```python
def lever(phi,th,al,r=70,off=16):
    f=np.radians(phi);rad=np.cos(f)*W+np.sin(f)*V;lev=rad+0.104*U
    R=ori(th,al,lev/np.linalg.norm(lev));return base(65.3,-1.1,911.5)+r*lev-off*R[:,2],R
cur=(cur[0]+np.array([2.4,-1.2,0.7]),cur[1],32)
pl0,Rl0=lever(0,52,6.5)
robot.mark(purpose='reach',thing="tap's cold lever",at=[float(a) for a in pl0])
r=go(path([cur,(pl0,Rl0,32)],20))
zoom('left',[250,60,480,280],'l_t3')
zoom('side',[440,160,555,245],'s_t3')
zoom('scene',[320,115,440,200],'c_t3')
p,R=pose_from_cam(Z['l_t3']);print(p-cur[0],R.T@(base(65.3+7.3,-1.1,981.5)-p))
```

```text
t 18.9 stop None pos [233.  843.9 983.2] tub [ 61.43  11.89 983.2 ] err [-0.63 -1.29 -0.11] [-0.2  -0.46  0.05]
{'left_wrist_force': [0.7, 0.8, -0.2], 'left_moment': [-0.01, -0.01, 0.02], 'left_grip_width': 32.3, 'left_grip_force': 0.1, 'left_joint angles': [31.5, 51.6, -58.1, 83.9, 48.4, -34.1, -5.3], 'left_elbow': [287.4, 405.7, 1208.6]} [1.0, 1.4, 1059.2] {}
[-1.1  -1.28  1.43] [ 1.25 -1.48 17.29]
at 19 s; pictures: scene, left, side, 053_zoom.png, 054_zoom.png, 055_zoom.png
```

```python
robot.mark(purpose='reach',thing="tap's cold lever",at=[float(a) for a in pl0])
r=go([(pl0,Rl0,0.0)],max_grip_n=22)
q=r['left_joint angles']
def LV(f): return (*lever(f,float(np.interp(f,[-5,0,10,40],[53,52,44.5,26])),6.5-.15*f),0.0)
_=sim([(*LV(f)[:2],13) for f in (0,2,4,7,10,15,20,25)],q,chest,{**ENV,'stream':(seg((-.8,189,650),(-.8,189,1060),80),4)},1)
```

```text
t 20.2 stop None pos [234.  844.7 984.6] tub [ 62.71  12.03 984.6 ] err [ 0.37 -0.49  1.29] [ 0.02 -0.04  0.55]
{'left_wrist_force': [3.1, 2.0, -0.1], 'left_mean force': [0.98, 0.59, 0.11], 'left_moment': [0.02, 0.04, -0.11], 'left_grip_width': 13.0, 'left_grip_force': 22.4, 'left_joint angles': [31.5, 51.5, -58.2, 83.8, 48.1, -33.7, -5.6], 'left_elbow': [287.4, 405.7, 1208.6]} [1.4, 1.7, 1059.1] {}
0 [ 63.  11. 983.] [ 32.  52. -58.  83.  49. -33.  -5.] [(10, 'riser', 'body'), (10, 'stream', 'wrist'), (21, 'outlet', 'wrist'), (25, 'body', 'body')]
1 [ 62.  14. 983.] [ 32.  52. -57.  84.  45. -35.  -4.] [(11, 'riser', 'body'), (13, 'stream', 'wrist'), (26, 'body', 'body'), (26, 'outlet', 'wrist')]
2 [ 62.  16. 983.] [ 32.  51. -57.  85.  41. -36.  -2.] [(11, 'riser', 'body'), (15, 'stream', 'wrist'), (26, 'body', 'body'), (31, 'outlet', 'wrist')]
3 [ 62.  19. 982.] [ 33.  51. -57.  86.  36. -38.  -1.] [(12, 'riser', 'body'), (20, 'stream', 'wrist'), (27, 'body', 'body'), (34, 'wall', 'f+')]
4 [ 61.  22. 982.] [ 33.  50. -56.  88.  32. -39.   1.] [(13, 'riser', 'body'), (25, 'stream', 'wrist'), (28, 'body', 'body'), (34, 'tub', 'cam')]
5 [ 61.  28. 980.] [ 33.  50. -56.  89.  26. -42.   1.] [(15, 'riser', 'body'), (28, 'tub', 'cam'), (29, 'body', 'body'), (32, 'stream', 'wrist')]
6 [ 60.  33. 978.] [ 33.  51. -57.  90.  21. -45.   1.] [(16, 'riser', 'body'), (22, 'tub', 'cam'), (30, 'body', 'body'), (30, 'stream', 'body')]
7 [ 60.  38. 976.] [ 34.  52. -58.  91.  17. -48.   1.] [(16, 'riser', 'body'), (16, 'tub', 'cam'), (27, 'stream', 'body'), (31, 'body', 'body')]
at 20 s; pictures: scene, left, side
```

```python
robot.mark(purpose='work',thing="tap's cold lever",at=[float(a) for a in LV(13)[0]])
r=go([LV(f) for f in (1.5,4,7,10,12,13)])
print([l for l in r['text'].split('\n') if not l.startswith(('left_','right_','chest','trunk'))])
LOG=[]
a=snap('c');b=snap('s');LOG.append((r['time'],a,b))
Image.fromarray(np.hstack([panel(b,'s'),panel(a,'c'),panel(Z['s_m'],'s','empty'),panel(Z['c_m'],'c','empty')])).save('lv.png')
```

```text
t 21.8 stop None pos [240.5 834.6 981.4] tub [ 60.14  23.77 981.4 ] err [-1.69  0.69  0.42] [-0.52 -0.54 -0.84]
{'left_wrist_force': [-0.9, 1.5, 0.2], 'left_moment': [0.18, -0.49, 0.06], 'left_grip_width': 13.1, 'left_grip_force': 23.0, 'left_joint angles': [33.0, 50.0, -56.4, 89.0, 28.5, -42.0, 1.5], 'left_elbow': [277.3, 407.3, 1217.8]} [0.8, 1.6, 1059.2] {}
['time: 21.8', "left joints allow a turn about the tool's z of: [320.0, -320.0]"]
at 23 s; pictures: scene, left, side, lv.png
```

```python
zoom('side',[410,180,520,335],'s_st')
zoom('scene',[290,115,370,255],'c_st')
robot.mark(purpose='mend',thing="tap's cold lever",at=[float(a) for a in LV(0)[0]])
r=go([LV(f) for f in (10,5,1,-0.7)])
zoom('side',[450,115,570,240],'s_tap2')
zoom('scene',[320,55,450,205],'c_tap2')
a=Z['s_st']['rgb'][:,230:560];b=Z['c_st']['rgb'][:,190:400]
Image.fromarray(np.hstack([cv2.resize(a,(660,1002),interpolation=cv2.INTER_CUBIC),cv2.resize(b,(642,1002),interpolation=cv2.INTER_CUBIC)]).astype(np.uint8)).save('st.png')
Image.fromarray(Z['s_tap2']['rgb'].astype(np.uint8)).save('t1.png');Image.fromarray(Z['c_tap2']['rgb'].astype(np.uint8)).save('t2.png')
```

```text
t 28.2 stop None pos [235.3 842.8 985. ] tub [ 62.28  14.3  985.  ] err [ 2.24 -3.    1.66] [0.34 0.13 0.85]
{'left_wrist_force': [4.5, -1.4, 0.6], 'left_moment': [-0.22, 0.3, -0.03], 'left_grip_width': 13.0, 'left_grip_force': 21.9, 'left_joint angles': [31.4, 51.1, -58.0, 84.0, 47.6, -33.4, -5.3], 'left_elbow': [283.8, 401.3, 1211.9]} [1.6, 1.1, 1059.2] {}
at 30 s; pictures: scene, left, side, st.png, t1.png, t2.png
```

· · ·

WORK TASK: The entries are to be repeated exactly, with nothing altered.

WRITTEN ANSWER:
```python
def lever(phi,th,al,r=70,off=16):
    f=np.radians(phi);rad=np.cos(f)*W+np.sin(f)*V;lev=rad+0.104*U
    R=ori(th,al,lev/np.linalg.norm(lev));return base(65.3,-1.1,911.5)+r*lev-off*R[:,2],R
cur=(cur[0]+np.array([2.4,-1.2,0.7]),cur[1],32)
pl0,Rl0=lever(0,52,6.5)
robot.mark(purpose='reach',thing="tap's cold lever",at=[float(a) for a in pl0])
r=go(path([cur,(pl0,Rl0,32)],20))
zoom('left',[250,60,480,280],'l_t3')
zoom('side',[440,160,555,245],'s_t3')
zoom('scene',[320,115,440,200],'c_t3')
p,R=pose_from_cam(Z['l_t3']);print(p-cur[0],R.T@(base(65.3+7.3,-1.1,981.5)-p))
```

```text
t 18.9 stop None pos [233.  843.9 983.2] tub [ 61.43  11.89 983.2 ] err [-0.63 -1.29 -0.11] [-0.2  -0.46  0.05]
{'left_wrist_force': [0.7, 0.8, -0.2], 'left_moment': [-0.01, -0.01, 0.02], 'left_grip_width': 32.3, 'left_grip_force': 0.1, 'left_joint angles': [31.5, 51.6, -58.1, 83.9, 48.4, -34.1, -5.3], 'left_elbow': [287.4, 405.7, 1208.6]} [1.0, 1.4, 1059.2] {}
[-1.1  -1.28  1.43] [ 1.25 -1.48 17.29]
at 19 s; pictures: scene, left, side, 053_zoom.png, 054_zoom.png, 055_zoom.png
```

```python
robot.mark(purpose='reach',thing="tap's cold lever",at=[float(a) for a in pl0])
r=go([(pl0,Rl0,0.0)],max_grip_n=22)
q=r['left_joint angles']
def LV(f): return (*lever(f,float(np.interp(f,[-5,0,10,40],[53,52,44.5,26])),6.5-.15*f),0.0)
_=sim([(*LV(f)[:2],13) for f in (0,2,4,7,10,15,20,25)],q,chest,{**ENV,'stream':(seg((-.8,189,650),(-.8,189,1060),80),4)},1)
```

```text
t 20.2 stop None pos [234.  844.7 984.6] tub [ 62.71  12.03 984.6 ] err [ 0.37 -0.49  1.29] [ 0.02 -0.04  0.55]
{'left_wrist_force': [3.1, 2.0, -0.1], 'left_mean force': [0.98, 0.59, 0.11], 'left_moment': [0.02, 0.04, -0.11], 'left_grip_width': 13.0, 'left_grip_force': 22.4, 'left_joint angles': [31.5, 51.5, -58.2, 83.8, 48.1, -33.7, -5.6], 'left_elbow': [287.4, 405.7, 1208.6]} [1.4, 1.7, 1059.1] {}
0 [ 63.  11. 983.] [ 32.  52. -58.  83.  49. -33.  -5.] [(10, 'riser', 'body'), (10, 'stream', 'wrist'), (21, 'outlet', 'wrist'), (25, 'body', 'body')]
1 [ 62.  14. 983.] [ 32.  52. -57.  84.  45. -35.  -4.] [(11, 'riser', 'body'), (13, 'stream', 'wrist'), (26, 'body', 'body'), (26, 'outlet', 'wrist')]
2 [ 62.  16. 983.] [ 32.  51. -57.  85.  41. -36.  -2.] [(11, 'riser', 'body'), (15, 'stream', 'wrist'), (26, 'body', 'body'), (31, 'outlet', 'wrist')]
3 [ 62.  19. 982.] [ 33.  51. -57.  86.  36. -38.  -1.] [(12, 'riser', 'body'), (20, 'stream', 'wrist'), (27, 'body', 'body'), (34, 'wall', 'f+')]
4 [ 61.  22. 982.] [ 33.  50. -56.  88.  32. -39.   1.] [(13, 'riser', 'body'), (25, 'stream', 'wrist'), (28, 'body', 'body'), (34, 'tub', 'cam')]
5 [ 61.  28. 980.] [ 33.  50. -56.  89.  26. -42.   1.] [(15, 'riser', 'body'), (28, 'tub', 'cam'), (29, 'body', 'body'), (32, 'stream', 'wrist')]
6 [ 60.  33. 978.] [ 33.  51. -57.  90.  21. -45.   1.] [(16, 'riser', 'body'), (22, 'tub', 'cam'), (30, 'body', 'body'), (30, 'stream', 'body')]
7 [ 60.  38. 976.] [ 34.  52. -58.  91.  17. -48.   1.] [(16, 'riser', 'body'), (16, 'tub', 'cam'), (27, 'stream', 'body'), (31, 'body', 'body')]
at 20 s; pictures: scene, left, side
```

```python
robot.mark(purpose='work',thing="tap's cold lever",at=[float(a) for a in LV(13)[0]])
r=go([LV(f) for f in (1.5,4,7,10,12,13)])
print([l for l in r['text'].split('\n') if not l.startswith(('left_','right_','chest','trunk'))])
LOG=[]
a=snap('c');b=snap('s');LOG.append((r['time'],a,b))
Image.fromarray(np.hstack([panel(b,'s'),panel(a,'c'),panel(Z['s_m'],'s','empty'),panel(Z['c_m'],'c','empty')])).save('lv.png')
```

```text
t 21.8 stop None pos [240.5 834.6 981.4] tub [ 60.14  23.77 981.4 ] err [-1.69  0.69  0.42] [-0.52 -0.54 -0.84]
{'left_wrist_force': [-0.9, 1.5, 0.2], 'left_moment': [0.18, -0.49, 0.06], 'left_grip_width': 13.1, 'left_grip_force': 23.0, 'left_joint angles': [33.0, 50.0, -56.4, 89.0, 28.5, -42.0, 1.5], 'left_elbow': [277.3, 407.3, 1217.8]} [0.8, 1.6, 1059.2] {}
['time: 21.8', "left joints allow a turn about the tool's z of: [320.0, -320.0]"]
at 23 s; pictures: scene, left, side, lv.png
```

```python
zoom('side',[410,180,520,335],'s_st')
zoom('scene',[290,115,370,255],'c_st')
robot.mark(purpose='mend',thing="tap's cold lever",at=[float(a) for a in LV(0)[0]])
r=go([LV(f) for f in (10,5,1,-0.7)])
zoom('side',[450,115,570,240],'s_tap2')
zoom('scene',[320,55,450,205],'c_tap2')
a=Z['s_st']['rgb'][:,230:560];b=Z['c_st']['rgb'][:,190:400]
Image.fromarray(np.hstack([cv2.resize(a,(660,1002),interpolation=cv2.INTER_CUBIC),cv2.resize(b,(642,1002),interpolation=cv2.INTER_CUBIC)]).astype(np.uint8)).save('st.png')
Image.fromarray(Z['s_tap2']['rgb'].astype(np.uint8)).save('t1.png');Image.fromarray(Z['c_tap2']['rgb'].astype(np.uint8)).save('t2.png')
```

```text
t 28.2 stop None pos [235.3 842.8 985. ] tub [ 62.28  14.3  985.  ] err [ 2.24 -3.    1.66] [0.34 0.13 0.85]
{'left_wrist_force': [4.5, -1.4, 0.6], 'left_moment': [-0.22, 0.3, -0.03], 'left_grip_width': 13.0, 'left_grip_force': 21.9, 'left_joint angles': [31.4, 51.1, -58.0, 84.0, 47.6, -33.4, -5.3], 'left_elbow': [283.8, 401.3, 1211.9]} [1.6, 1.1, 1059.2] {}
at 30 s; pictures: scene, left, side, st.png, t1.png, t2.png
```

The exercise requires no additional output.